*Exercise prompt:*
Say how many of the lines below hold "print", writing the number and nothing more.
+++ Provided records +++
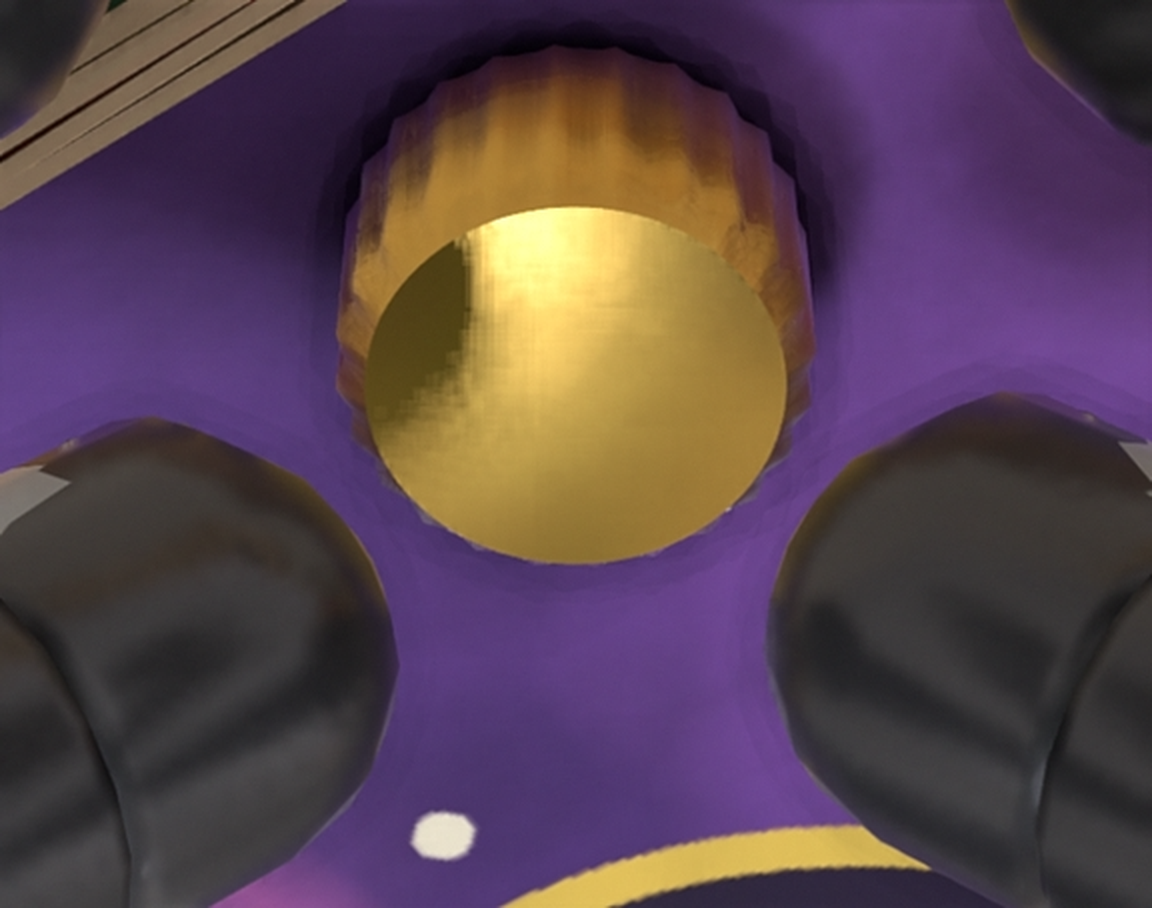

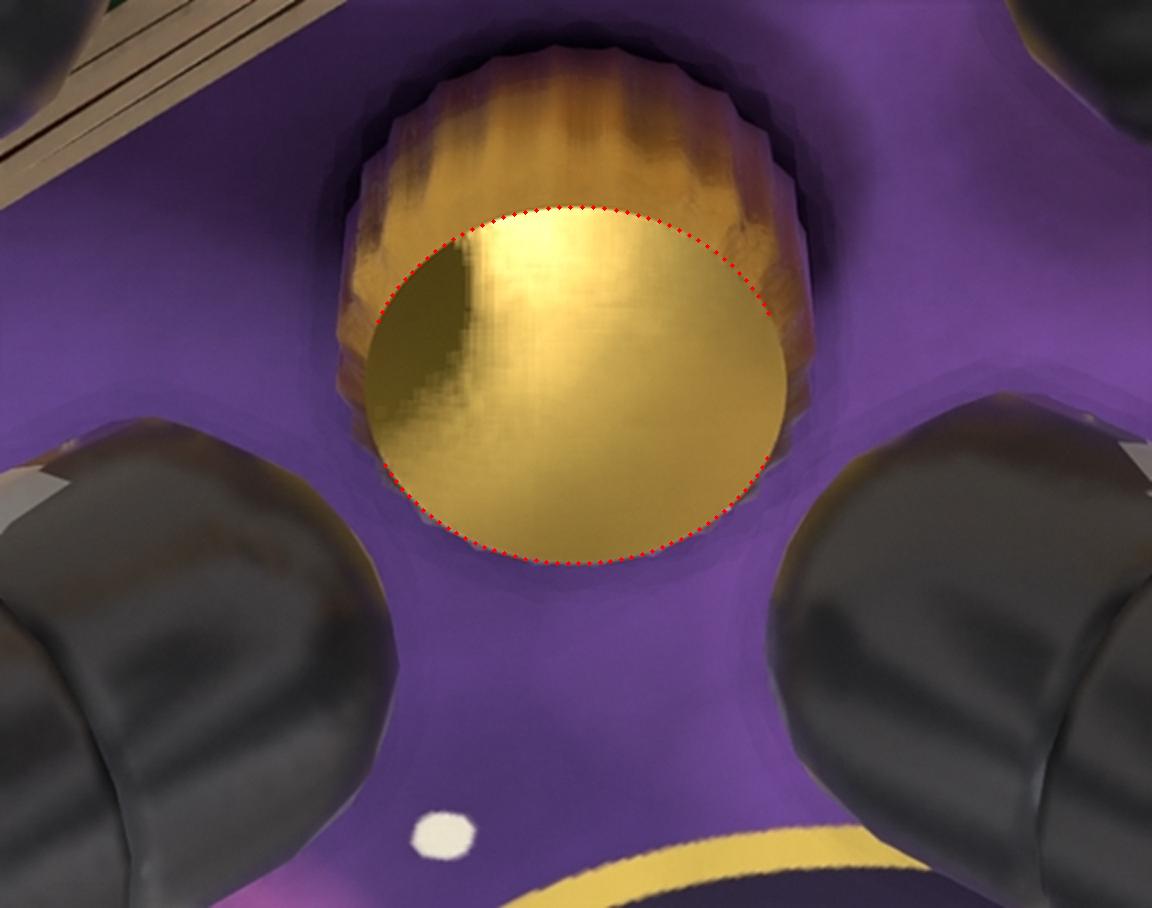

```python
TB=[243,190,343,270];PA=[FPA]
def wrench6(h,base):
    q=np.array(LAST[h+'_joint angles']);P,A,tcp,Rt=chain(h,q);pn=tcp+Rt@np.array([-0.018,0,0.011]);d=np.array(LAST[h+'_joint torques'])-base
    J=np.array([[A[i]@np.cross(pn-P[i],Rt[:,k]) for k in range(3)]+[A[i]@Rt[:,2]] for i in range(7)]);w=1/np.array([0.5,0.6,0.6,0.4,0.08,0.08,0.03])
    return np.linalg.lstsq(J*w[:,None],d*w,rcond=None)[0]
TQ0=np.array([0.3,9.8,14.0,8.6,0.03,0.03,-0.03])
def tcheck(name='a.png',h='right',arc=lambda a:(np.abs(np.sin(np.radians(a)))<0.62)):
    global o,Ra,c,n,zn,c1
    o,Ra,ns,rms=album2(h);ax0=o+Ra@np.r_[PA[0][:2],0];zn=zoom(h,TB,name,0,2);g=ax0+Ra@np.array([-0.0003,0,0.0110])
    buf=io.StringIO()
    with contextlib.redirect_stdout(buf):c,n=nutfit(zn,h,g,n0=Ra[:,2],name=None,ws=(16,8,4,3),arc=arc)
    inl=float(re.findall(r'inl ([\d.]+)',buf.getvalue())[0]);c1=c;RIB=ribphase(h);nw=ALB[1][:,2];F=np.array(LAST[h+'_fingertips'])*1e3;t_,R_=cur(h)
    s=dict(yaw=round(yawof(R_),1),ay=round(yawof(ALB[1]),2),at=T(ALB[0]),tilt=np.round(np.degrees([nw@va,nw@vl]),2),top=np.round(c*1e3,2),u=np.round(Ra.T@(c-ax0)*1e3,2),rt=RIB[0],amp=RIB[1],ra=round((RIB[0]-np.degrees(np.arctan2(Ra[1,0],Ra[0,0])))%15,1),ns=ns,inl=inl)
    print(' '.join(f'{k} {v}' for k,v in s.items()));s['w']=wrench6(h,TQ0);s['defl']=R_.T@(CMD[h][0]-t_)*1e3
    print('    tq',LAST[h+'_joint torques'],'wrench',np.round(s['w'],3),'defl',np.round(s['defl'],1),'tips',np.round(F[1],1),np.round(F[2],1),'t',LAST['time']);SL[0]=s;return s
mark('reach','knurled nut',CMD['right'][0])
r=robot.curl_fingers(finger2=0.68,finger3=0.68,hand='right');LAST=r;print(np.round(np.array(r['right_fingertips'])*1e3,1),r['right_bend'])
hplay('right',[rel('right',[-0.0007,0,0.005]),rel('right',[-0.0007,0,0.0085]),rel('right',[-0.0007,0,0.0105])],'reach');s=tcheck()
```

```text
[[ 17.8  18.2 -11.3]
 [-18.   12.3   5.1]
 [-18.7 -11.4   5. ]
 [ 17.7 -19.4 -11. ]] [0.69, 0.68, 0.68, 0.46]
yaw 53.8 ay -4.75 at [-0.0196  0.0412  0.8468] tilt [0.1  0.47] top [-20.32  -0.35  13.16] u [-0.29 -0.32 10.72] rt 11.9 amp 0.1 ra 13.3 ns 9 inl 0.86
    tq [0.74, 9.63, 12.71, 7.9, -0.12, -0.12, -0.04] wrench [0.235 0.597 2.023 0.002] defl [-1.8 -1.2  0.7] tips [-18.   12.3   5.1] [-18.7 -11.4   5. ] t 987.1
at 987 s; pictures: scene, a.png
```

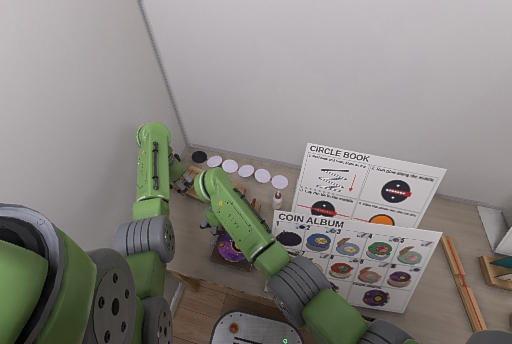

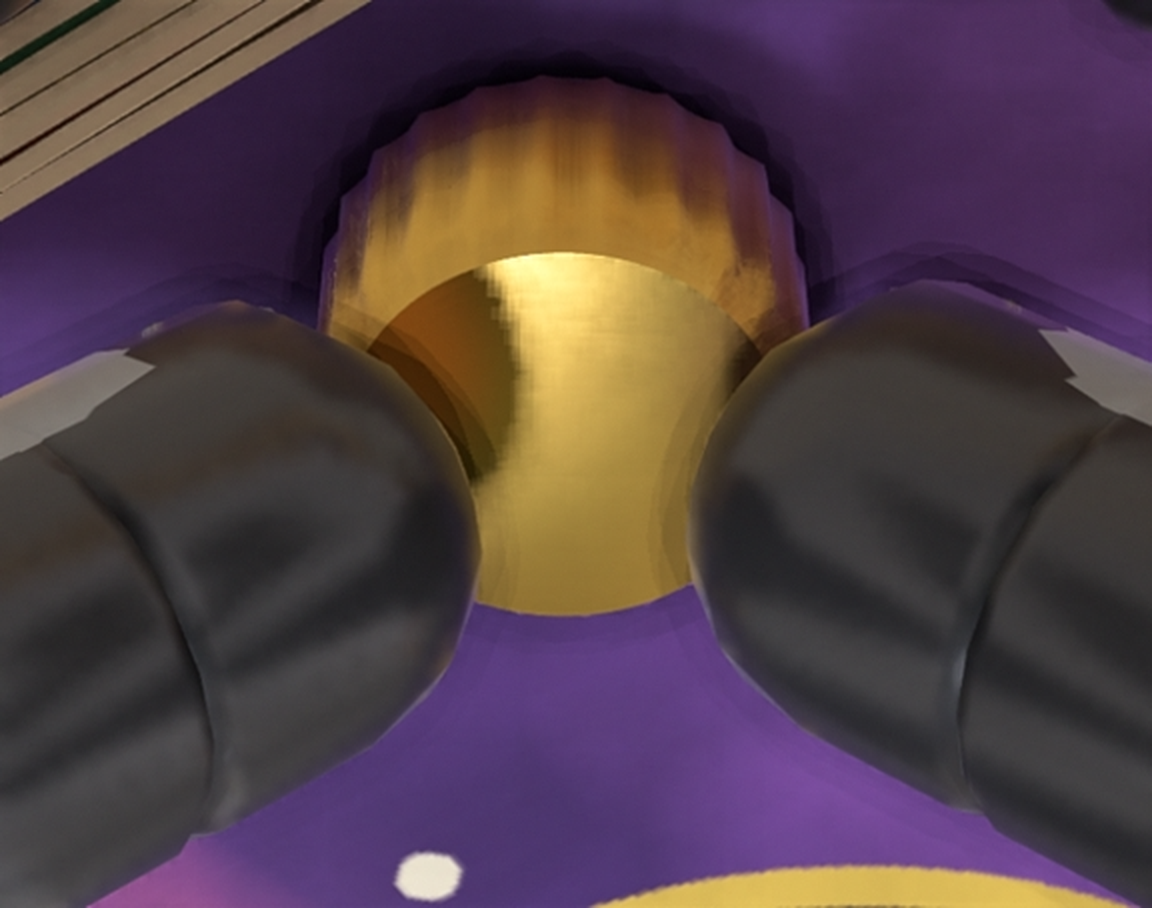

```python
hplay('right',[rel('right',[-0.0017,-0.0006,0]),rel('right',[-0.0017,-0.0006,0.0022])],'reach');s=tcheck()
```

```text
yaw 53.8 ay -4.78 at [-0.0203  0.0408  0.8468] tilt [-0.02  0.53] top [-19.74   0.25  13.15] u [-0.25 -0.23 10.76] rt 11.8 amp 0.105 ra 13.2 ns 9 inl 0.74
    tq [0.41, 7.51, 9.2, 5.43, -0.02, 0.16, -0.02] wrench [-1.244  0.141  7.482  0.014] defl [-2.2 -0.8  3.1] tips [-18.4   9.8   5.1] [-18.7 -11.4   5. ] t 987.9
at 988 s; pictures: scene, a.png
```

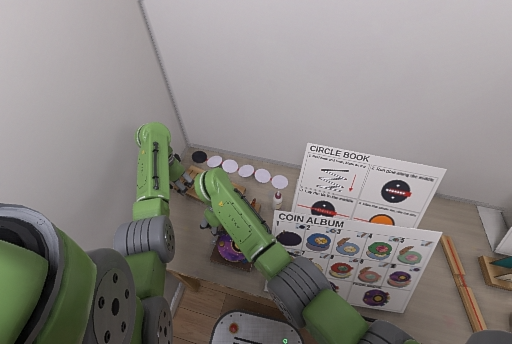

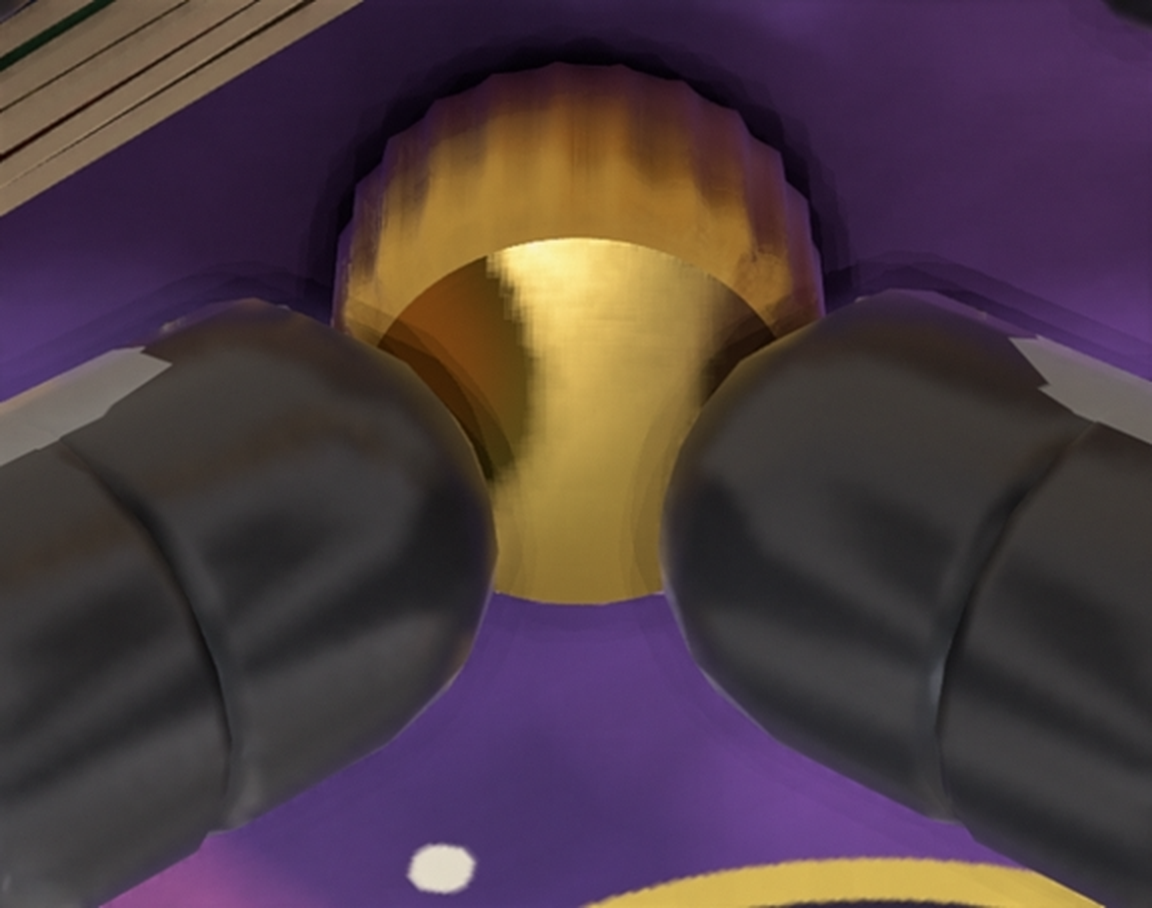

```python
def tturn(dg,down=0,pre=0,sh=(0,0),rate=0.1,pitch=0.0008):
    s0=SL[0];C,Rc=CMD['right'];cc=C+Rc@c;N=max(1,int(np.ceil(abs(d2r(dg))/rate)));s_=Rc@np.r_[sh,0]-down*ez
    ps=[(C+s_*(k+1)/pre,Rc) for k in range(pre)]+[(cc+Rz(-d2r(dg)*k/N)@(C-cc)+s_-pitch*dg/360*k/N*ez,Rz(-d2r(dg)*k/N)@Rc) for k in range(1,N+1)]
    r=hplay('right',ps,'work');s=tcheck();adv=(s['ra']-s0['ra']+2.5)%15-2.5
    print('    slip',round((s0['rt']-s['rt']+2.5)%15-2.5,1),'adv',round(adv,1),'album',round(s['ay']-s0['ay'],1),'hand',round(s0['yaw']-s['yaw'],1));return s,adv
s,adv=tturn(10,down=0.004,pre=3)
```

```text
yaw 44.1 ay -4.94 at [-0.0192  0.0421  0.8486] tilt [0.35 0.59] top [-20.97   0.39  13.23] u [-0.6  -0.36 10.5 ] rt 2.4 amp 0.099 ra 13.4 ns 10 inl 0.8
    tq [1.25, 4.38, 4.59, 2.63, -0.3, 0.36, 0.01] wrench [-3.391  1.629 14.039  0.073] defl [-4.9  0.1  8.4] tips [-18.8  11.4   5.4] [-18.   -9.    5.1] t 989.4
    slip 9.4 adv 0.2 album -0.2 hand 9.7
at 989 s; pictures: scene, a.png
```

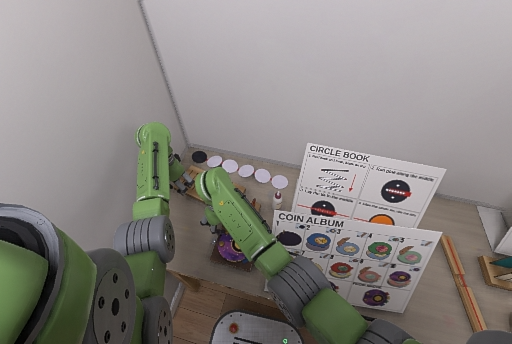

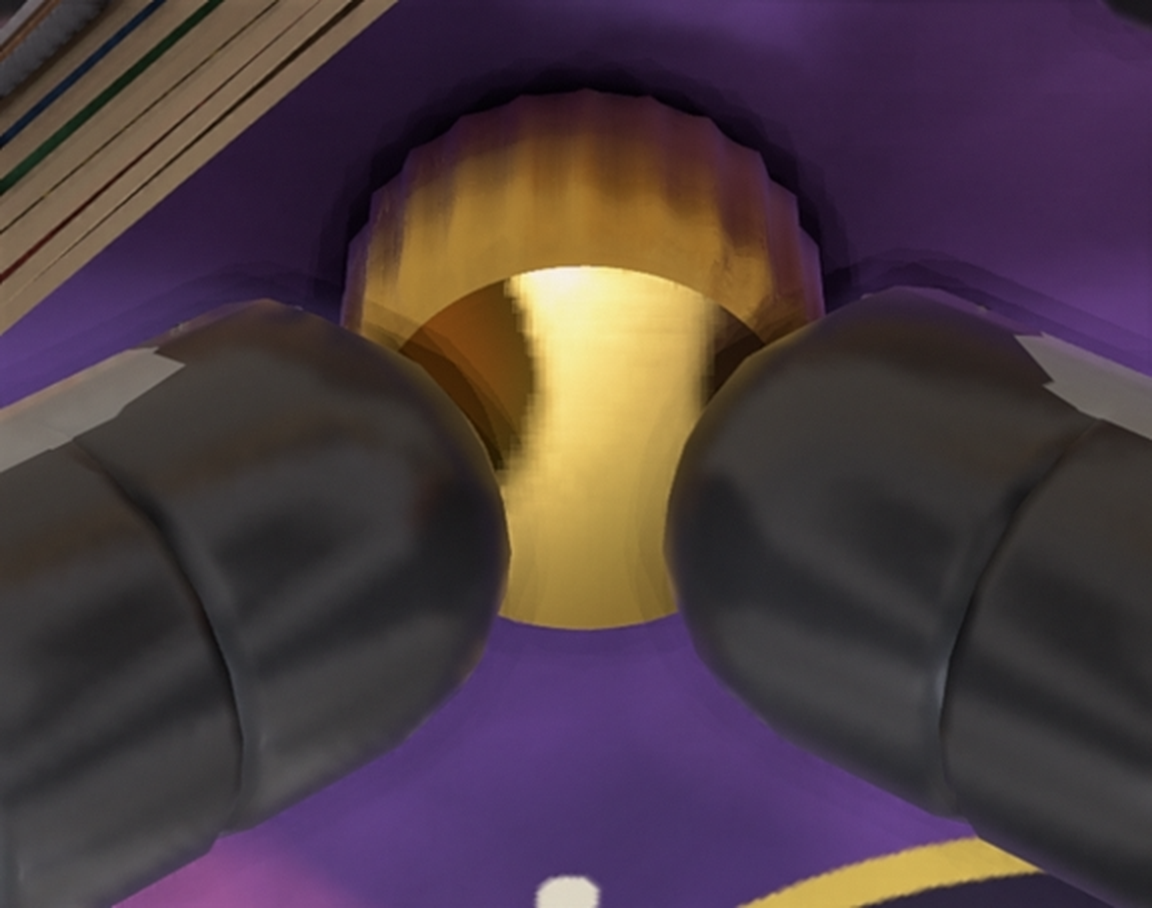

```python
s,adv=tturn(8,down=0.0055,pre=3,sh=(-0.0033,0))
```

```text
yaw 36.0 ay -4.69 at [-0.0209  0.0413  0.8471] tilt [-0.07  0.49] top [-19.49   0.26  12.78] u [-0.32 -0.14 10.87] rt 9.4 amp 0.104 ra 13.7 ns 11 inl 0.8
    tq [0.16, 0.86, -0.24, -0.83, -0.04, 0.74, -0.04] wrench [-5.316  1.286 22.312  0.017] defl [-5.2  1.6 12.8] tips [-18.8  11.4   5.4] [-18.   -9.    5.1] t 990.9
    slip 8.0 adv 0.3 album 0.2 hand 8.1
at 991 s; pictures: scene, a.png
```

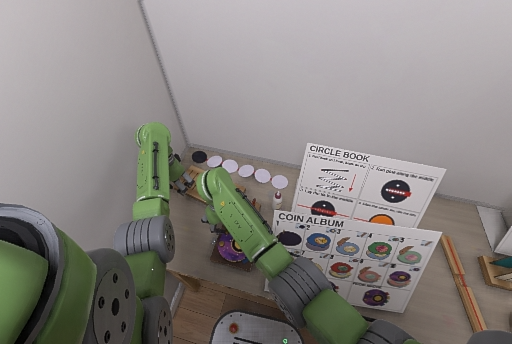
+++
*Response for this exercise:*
4